Mental disorder is not a clinical diagnosis but rather a legal definition.
Finding of mental disorder requires the establishment of four elements:
1. an abnormal state of mind;
2. whether the abnormal state of mind is of a continuous or intermittent natures;
3. whether the abnormal state of mind is characterised by delusions or disorders of mood, perception, volition or cognition;
4. the degree of seriousness that represents a danger to self or others or seriously diminishes capacity for self care.
Difficulty arises around compulsory treatment, as, while the definition of mental disorder is a legal one, not a medical one, decisions around detaining a patient or enforcing compulsory treatment are made by clinical staff. When a clinician is deciding whether or not to treat someone without their consent, their application of the requirements to treat someone compulsorily may vary from their colleagues'. Stephanie du Fresne argues

"Some clinicians want to see evidence of the psychopathology mentioned in the definition of mental disorder before they conclude mental disorder is present. Others accept that the reference to 'intermittent' psychopathology is not present at the s10 assessment but is persuasively described in recent clinical assessments by others".
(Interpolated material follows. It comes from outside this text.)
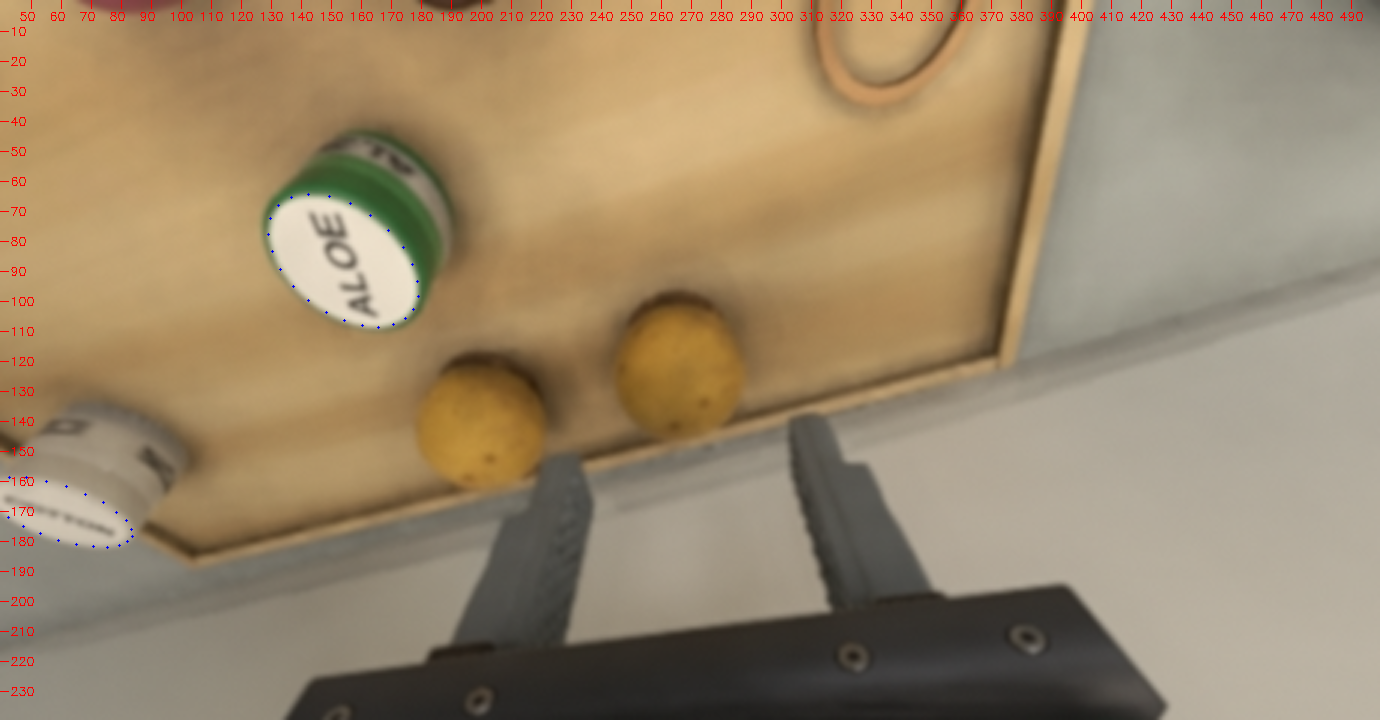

====Abnormal state of mind====
Whilst section 2 is unclear as to what constitutes an "abnormal state of mind", the courts have found that this is a legal term that "measure the patient's mental state with reference to what is perceived as normal by the community".
This definition allows for conditions that may be classified as a mental disorder by the medical profession (such as sexual dysfunction) to avoid legal definition that would allow those with such a condition to be subject to compulsory treatment under the Mental Health Act.

====Continuous or intermittent====
Remission of mental illness does not necessarily mean that an individual is no longer mentally disordered. The inclusion of the word "intermittent" gives clinicians scope to ensure patient compliance with treatment where treatment has caused remission and ceasing treatment would lead to a resurgence of illness.

===Part 6 of the Act===
Part 6 of the MHA lays out the rights of patients receiving mental health care. These rights are:
1. General right to information
2. Respect of cultural identity
3. Right to treatment
4. Right to be informed about treatment
5. Further rights in case of visual or audio recording
6. Right to independent psychiatric advice
7. Right to legal advice
8. Right to company, and seclusion
9. Right to receive visitors and make phone calls
10. Right to receive letters and postal articles
11. Right to send letters and postal articles
12. Right to complain when rights are breached
Whilst a number of these rights were included in the previous Mental Health Act (1969), others are new to statute. However, some, such as the right to receive visitors and make phone calls, were considered fundamental, and it was seen as unnecessary to include them in statute. Section 64 of the Act states that a person has to receive a statement of their rights under the Act in writing at the commencement of treatment. However, in practice it may not always be appropriate to give this information to patients if they are acutely unwell. These rights are contextual. Patients have these rights because of their status as a psychiatric inpatient.

====Informed consent====
For the treatment of mental health, capacity to consent is not judged by the person's mental health status (i.e. if they have been diagnosed with a mental illness) but in relation to the significance of the decision to be made. Patients may be capable of consenting to (or refusing) some procedures but not others.

==Special patients==
A special patient is someone who has entered the mental health system through the criminal justice system. They are individuals who have been found unfit to plead, acquitted on account of insanity, or have been committed to a hospital or facility on conviction. Special patients are subject to far greater controls in regards to re-classification and discharge decisions, whilst patients may simply be discharged from hospital directly from hospital by clinicians. The discharge of a special patient is decided not based on the patient's clinical responsiveness but rather based on the overriding concerns for the safety of the public.